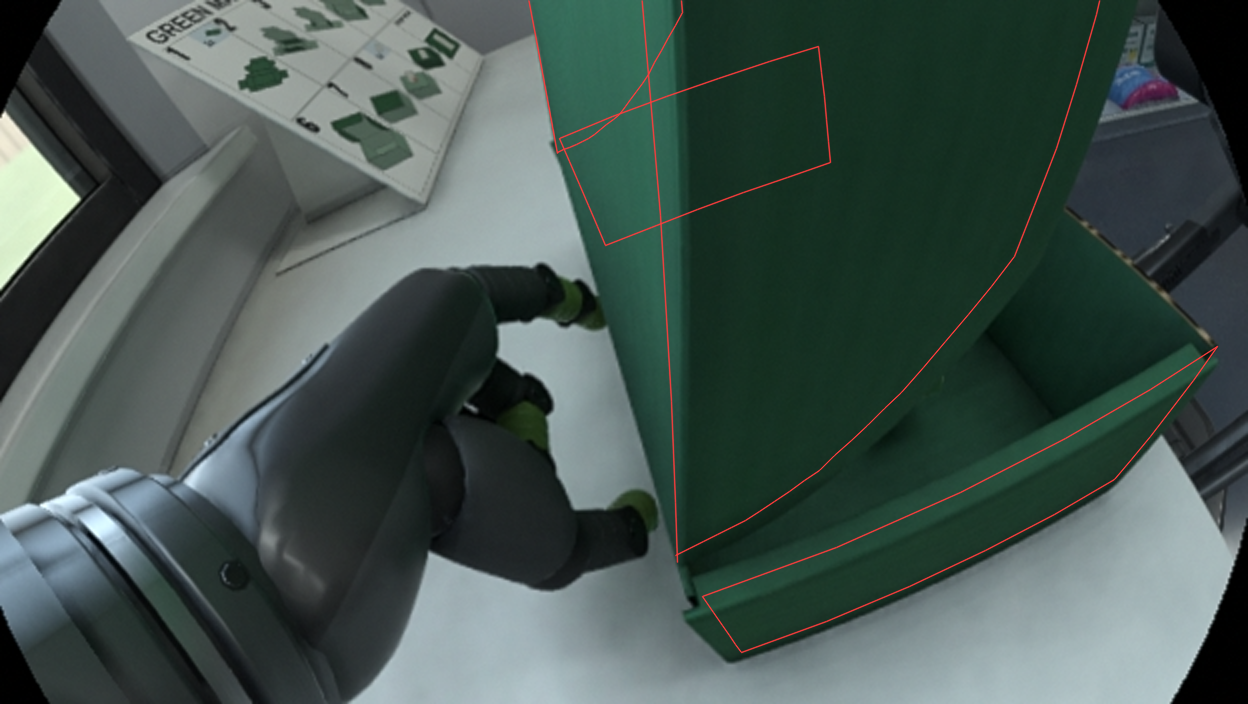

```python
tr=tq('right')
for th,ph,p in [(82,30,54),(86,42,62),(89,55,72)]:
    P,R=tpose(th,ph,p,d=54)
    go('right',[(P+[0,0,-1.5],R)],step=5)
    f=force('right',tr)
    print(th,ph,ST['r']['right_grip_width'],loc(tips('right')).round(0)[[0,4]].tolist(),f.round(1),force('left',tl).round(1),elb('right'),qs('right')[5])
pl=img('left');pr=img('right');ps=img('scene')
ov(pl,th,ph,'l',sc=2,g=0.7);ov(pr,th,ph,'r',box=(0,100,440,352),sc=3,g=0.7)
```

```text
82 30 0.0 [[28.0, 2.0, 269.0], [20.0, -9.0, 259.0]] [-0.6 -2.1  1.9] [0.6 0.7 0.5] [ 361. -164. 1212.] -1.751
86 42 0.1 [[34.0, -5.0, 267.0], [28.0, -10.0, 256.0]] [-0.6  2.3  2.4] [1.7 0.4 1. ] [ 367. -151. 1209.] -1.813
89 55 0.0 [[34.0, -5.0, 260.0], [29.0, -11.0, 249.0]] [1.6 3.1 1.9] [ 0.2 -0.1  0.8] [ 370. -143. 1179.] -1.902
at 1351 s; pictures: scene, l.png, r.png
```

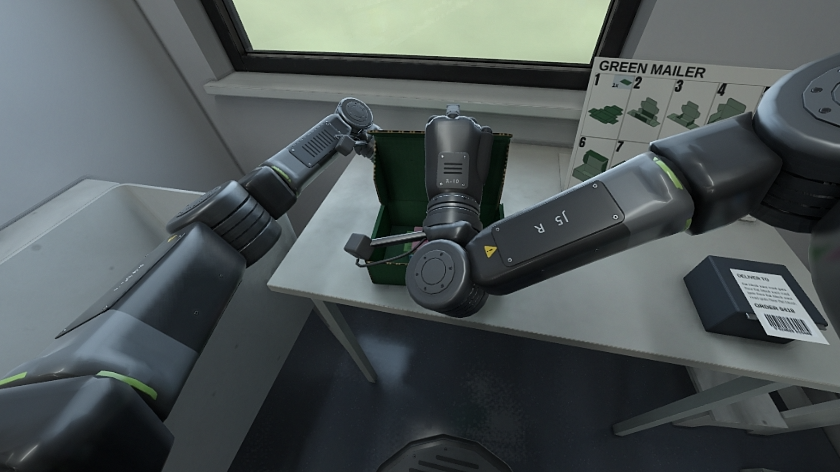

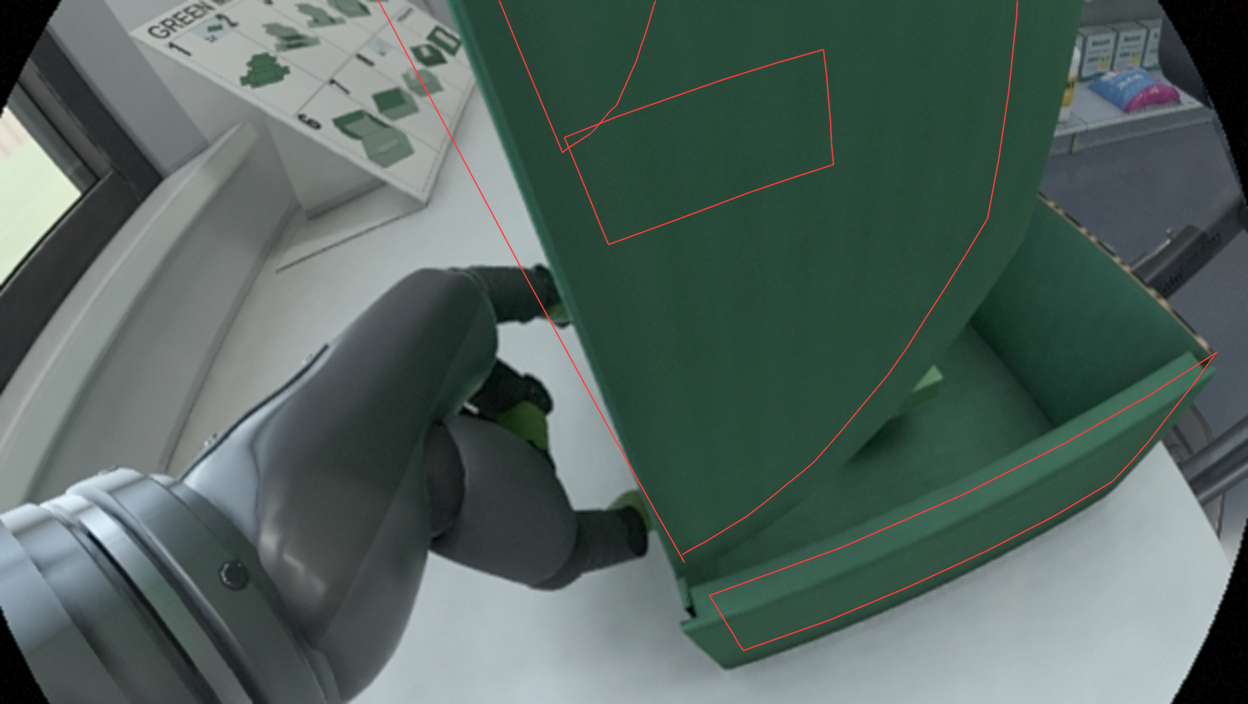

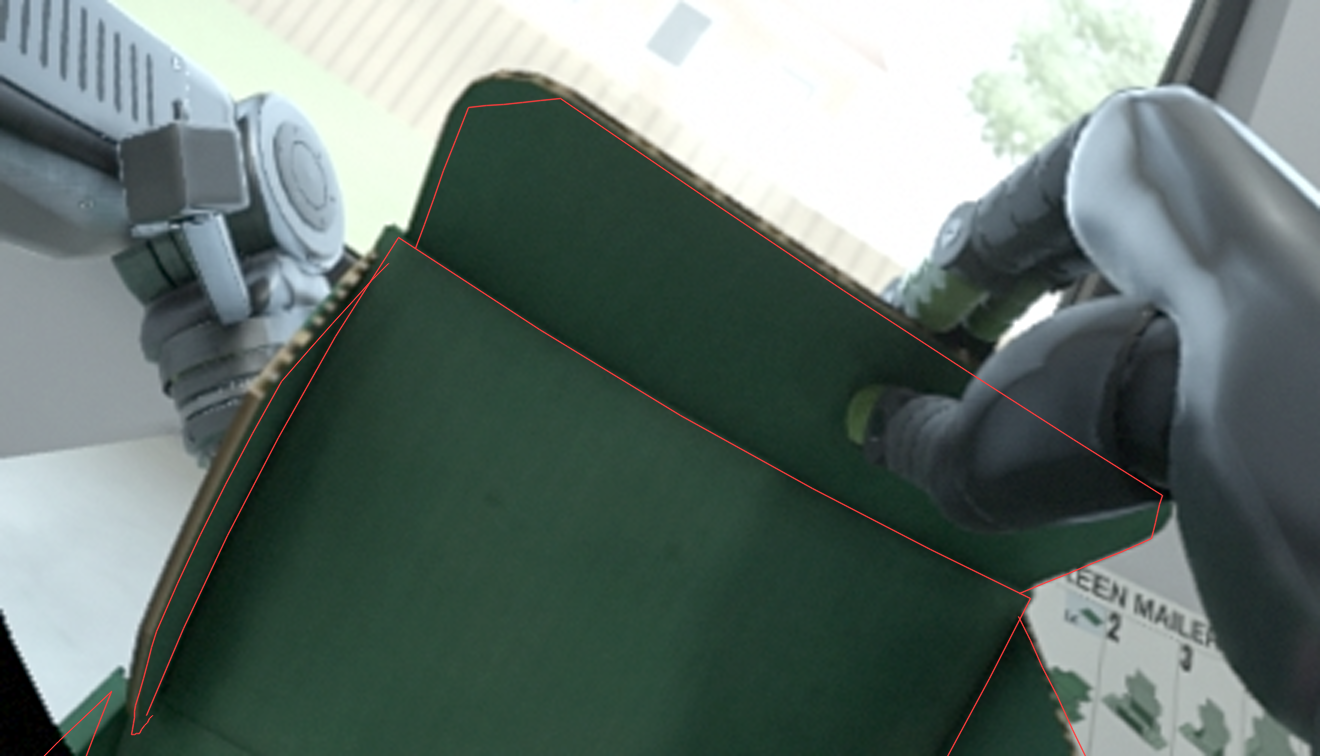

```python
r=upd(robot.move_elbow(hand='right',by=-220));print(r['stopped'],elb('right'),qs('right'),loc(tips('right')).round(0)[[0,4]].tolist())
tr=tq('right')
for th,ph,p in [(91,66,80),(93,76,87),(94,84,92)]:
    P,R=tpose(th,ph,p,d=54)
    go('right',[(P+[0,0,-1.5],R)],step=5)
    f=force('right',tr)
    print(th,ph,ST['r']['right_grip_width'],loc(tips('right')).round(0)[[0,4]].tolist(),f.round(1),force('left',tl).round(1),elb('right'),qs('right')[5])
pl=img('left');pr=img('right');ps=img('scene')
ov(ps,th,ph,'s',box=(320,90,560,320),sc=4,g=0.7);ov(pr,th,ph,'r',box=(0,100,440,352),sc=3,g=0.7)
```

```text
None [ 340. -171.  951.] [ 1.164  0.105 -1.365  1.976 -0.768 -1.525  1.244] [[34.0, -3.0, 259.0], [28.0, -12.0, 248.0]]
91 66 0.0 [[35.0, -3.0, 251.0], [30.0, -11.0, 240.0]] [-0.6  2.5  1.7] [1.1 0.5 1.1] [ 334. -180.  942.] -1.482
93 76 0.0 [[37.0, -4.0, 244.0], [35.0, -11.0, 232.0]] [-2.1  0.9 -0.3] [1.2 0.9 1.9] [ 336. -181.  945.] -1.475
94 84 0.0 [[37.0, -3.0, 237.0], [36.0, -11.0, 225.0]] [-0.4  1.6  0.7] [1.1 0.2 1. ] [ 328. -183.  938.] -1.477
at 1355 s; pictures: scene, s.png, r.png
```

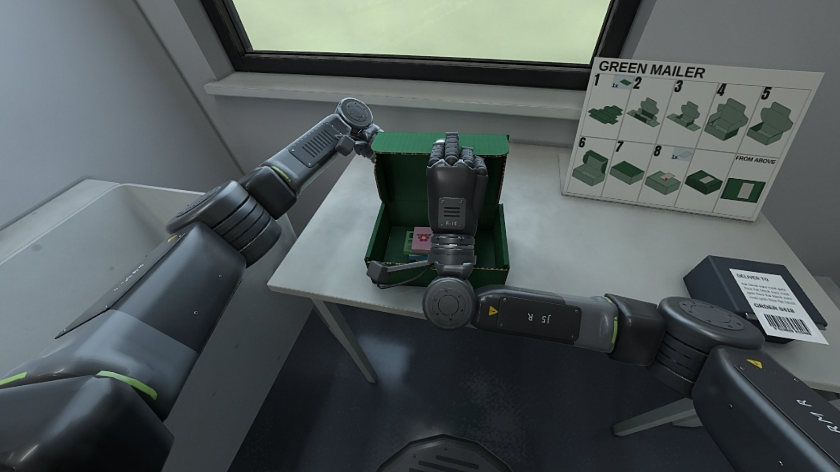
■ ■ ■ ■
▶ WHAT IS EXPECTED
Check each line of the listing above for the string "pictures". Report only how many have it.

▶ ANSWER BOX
2